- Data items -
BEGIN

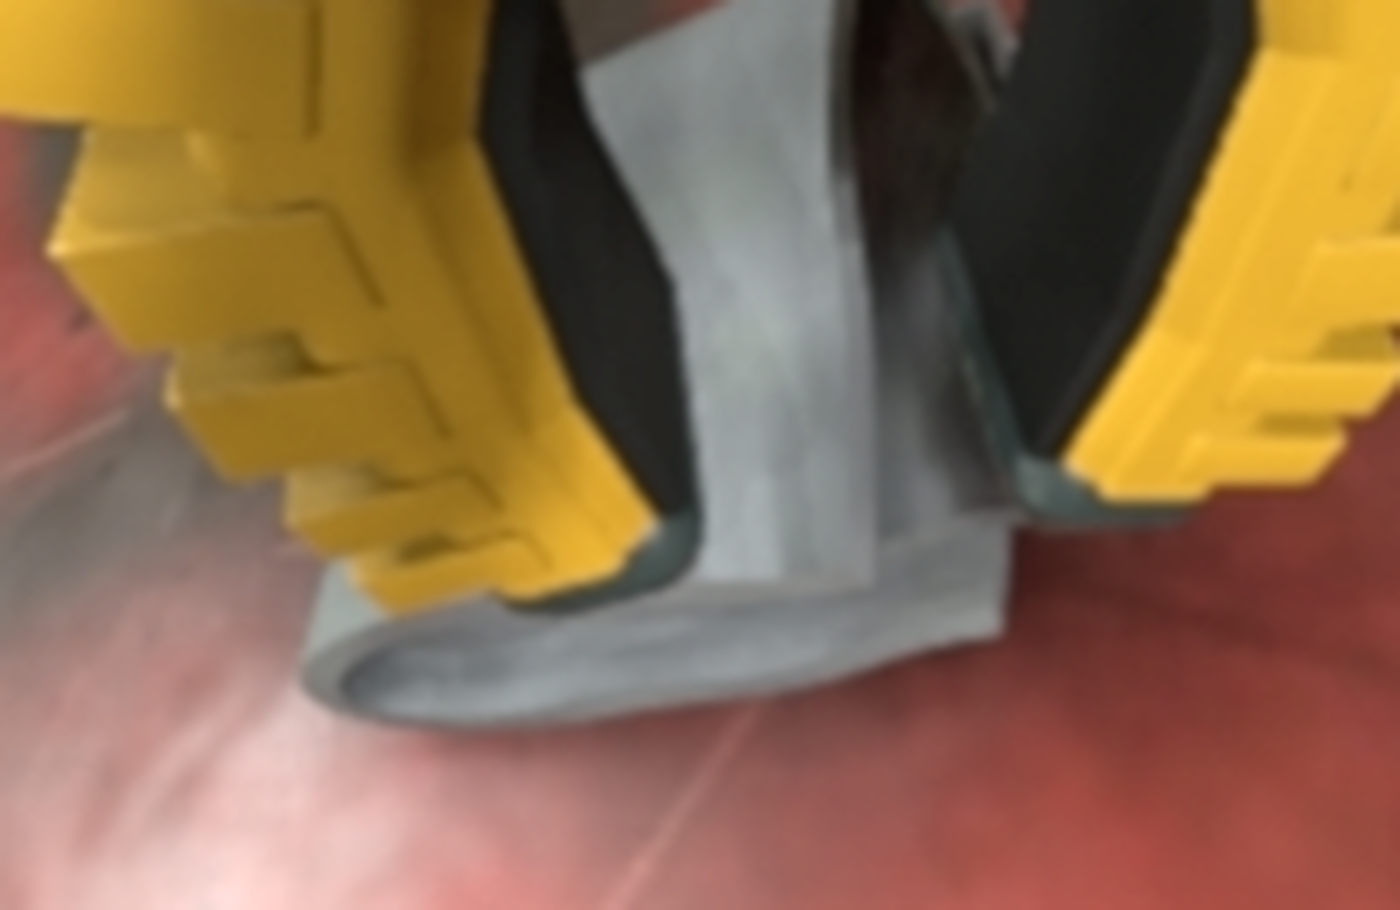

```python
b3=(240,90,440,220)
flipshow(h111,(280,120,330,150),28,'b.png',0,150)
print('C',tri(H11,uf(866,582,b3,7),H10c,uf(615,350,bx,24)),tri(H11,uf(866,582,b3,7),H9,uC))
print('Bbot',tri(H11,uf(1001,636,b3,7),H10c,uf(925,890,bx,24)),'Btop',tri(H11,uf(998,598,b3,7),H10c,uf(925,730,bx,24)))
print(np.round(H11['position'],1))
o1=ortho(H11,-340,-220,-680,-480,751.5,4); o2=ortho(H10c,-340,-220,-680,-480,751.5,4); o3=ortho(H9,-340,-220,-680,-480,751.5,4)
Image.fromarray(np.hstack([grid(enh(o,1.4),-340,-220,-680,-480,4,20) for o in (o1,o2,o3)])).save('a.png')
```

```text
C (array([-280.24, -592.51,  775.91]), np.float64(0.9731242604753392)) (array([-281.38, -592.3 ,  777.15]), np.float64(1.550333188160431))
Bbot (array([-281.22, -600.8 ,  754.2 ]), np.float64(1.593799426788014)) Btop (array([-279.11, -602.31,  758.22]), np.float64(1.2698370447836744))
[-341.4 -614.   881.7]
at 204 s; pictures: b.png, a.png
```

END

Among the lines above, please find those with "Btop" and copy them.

print('Bbot',tri(H11,uf(1001,636,b3,7),H10c,uf(925,890,bx,24)),'Btop',tri(H11,uf(998,598,b3,7),H10c,uf(925,730,bx,24)))
Bbot (array([-281.22, -600.8 ,  754.2 ]), np.float64(1.593799426788014)) Btop (array([-279.11, -602.31,  758.22]), np.float64(1.2698370447836744))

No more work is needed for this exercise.